Warm Gruyere cheese puffs of pate a choux served as the welcome bite at The French Laundry.
Ingredients
- 1 cup whole milk
- 8 Tbsp (1 stick) unsalted butter, cut into pieces
- 1 tsp kosher salt
- 1 cup all-purpose flour
- 4 to 5 large eggs
- 1 1/4 cups grated Gruyere cheese (plus extra for topping)
- Pinch of freshly ground white pepper and freshly grated nutmeg
Directions
- Preheat oven to 450 F and line two baking sheets with parchment or silicone mats.
- In a saucepan, bring the milk, butter, and salt to a boil.
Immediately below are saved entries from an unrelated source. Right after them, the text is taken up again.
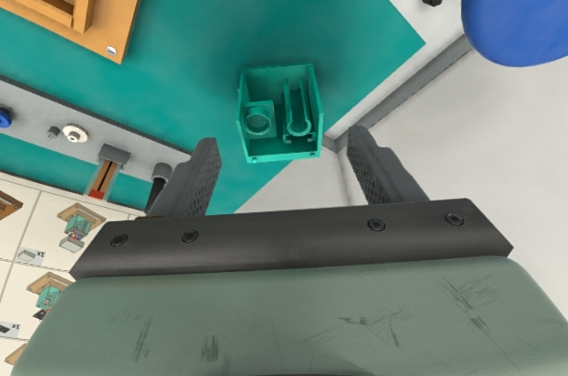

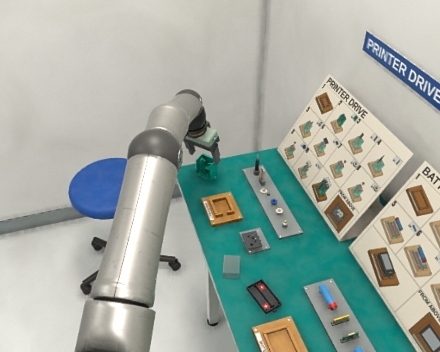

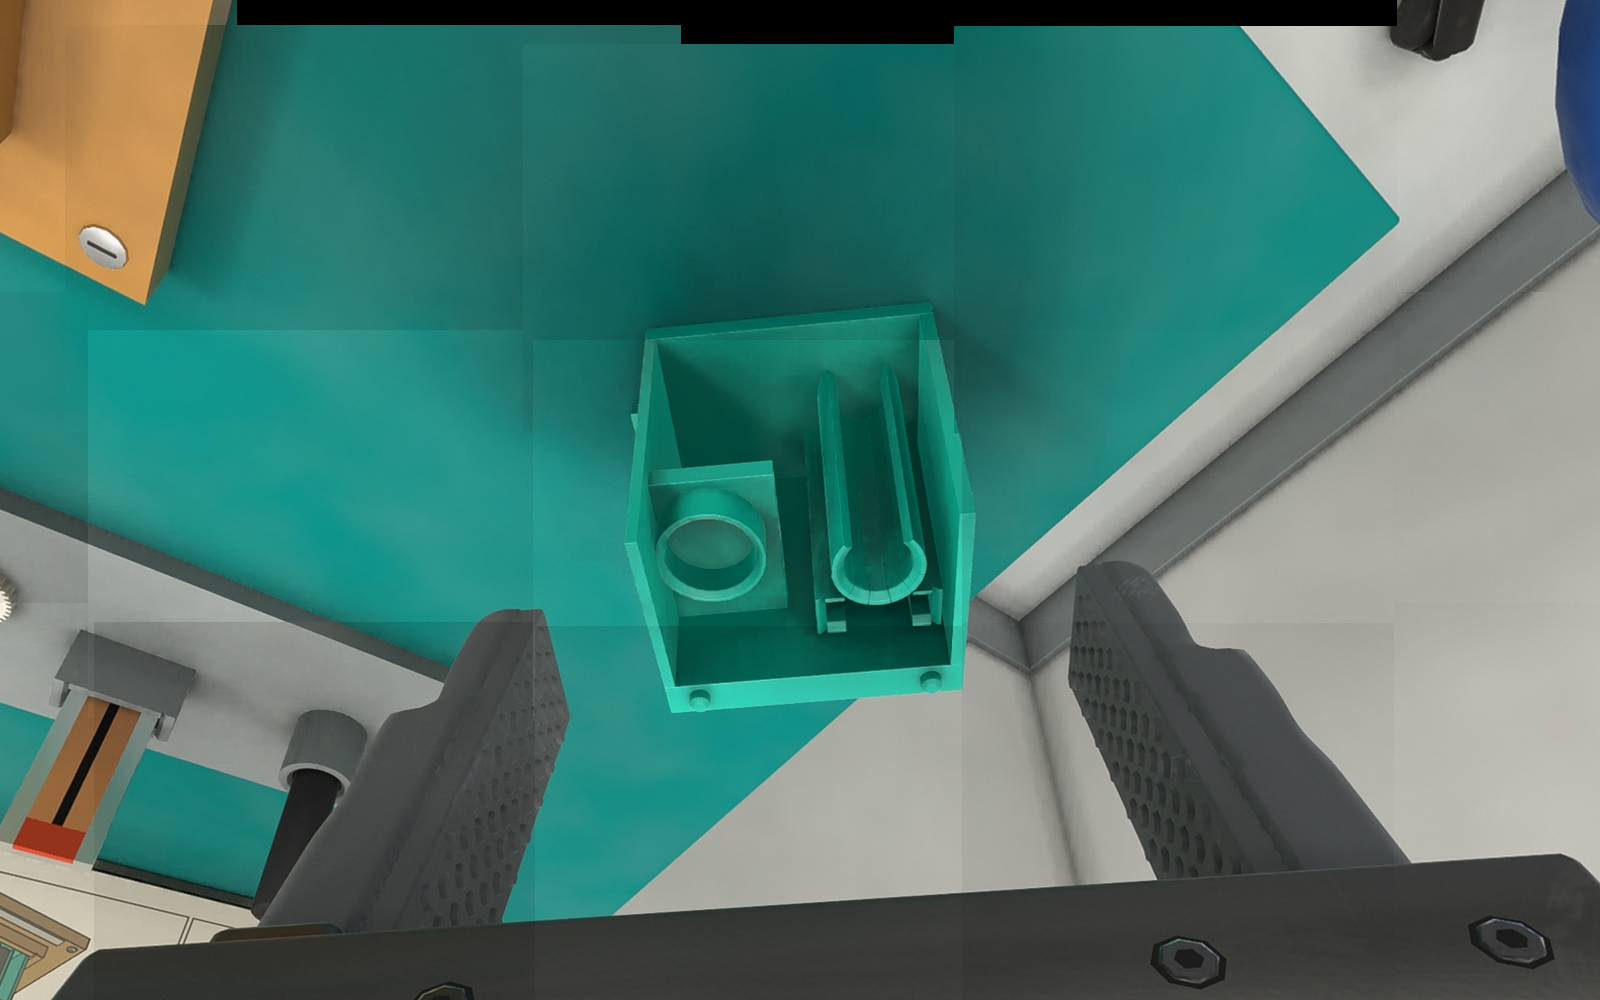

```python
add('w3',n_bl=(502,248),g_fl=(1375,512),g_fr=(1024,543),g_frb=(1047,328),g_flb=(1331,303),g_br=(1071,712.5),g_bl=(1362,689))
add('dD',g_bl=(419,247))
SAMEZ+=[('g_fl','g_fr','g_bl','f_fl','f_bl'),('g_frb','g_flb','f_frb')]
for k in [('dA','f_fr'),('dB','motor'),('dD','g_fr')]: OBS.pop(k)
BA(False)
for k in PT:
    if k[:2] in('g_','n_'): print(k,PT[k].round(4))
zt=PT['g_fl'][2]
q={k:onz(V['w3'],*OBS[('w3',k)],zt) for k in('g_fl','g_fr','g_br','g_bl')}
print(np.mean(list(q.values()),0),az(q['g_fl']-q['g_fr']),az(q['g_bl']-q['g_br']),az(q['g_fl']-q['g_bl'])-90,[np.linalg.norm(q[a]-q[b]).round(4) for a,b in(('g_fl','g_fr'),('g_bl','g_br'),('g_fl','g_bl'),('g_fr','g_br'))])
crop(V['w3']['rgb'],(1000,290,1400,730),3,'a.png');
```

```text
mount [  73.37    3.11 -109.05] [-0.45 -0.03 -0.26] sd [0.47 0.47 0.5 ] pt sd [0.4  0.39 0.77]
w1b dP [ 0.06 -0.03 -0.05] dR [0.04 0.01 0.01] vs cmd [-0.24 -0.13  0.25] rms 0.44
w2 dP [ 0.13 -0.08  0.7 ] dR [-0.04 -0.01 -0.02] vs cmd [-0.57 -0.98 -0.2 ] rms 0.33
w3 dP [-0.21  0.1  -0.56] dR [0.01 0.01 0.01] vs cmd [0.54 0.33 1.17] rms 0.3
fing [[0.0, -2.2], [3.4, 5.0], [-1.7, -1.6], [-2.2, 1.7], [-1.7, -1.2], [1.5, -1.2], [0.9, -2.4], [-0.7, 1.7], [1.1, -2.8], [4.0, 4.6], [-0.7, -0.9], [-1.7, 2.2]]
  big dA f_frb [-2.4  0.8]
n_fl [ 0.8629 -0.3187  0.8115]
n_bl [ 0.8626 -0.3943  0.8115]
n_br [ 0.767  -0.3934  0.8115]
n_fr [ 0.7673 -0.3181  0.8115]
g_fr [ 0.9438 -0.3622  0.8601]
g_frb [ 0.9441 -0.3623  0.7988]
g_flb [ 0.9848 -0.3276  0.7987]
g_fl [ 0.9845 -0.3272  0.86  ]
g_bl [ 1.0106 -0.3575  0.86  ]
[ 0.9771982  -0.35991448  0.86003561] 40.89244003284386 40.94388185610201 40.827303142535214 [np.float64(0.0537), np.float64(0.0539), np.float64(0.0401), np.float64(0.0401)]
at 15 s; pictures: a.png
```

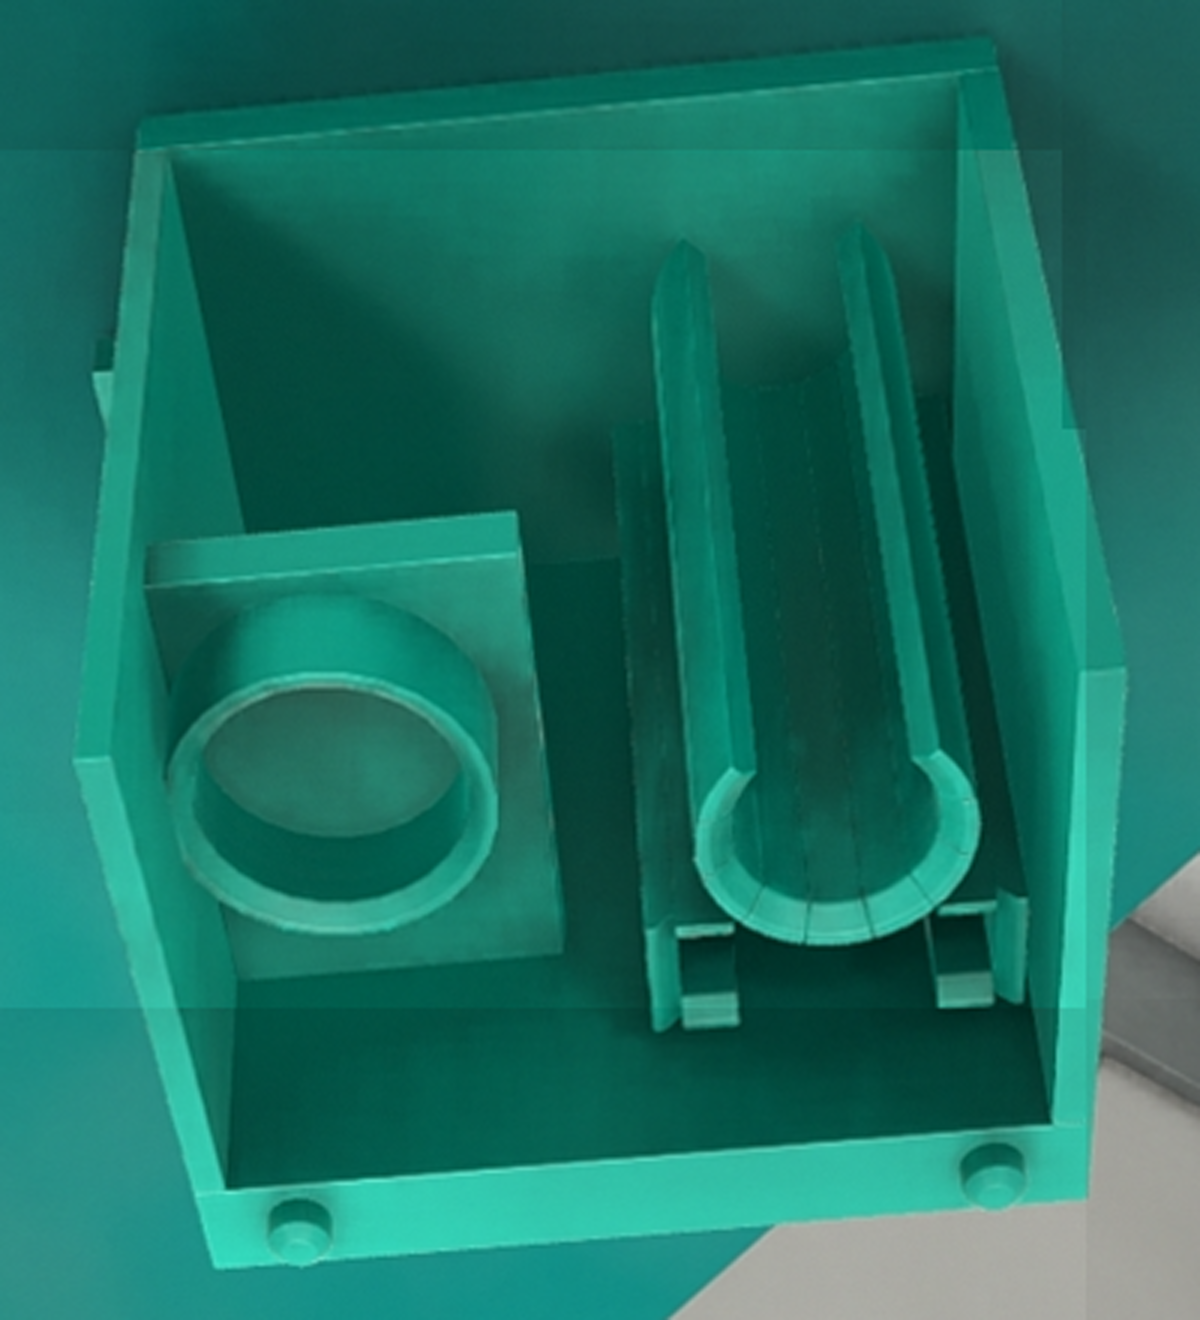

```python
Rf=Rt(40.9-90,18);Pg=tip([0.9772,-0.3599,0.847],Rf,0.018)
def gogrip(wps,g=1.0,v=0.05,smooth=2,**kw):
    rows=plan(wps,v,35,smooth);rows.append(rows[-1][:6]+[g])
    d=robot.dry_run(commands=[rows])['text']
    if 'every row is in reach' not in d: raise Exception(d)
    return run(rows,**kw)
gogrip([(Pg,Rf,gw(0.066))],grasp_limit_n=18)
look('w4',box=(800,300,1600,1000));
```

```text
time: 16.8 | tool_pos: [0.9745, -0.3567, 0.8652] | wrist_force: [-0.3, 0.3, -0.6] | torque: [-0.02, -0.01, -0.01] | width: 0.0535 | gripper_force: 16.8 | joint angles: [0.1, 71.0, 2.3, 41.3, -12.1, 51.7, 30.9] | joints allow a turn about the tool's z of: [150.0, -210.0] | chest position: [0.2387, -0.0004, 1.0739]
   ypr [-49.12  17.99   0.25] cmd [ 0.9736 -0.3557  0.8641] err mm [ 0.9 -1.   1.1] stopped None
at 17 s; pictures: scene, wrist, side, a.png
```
Add the flour all at once and stir vigorously with a wooden spoon until the dough pulls away from the sides and a film forms on the pan, about 2 minutes.
- Transfer the dough to a mixer and beat on low to release steam, then add 4 eggs one at a time, beating fully after each, until the dough is smooth and falls in a thick ribbon (add part of a 5th egg if needed).
- Beat in 1 1/4 cups Gruyere, white pepper, and nutmeg.
- Pipe or spoon 1-inch mounds onto the sheets, spacing them apart, and top each with a pinch of grated cheese.
- Lower oven to 350 F, put the puffs in, and bake about 25 to 30 minutes until puffed, golden, and dry. Serve warm.
Notes
From Thomas Keller’s The French Laundry Cookbook; serve them straight from the oven while the cheese is molten.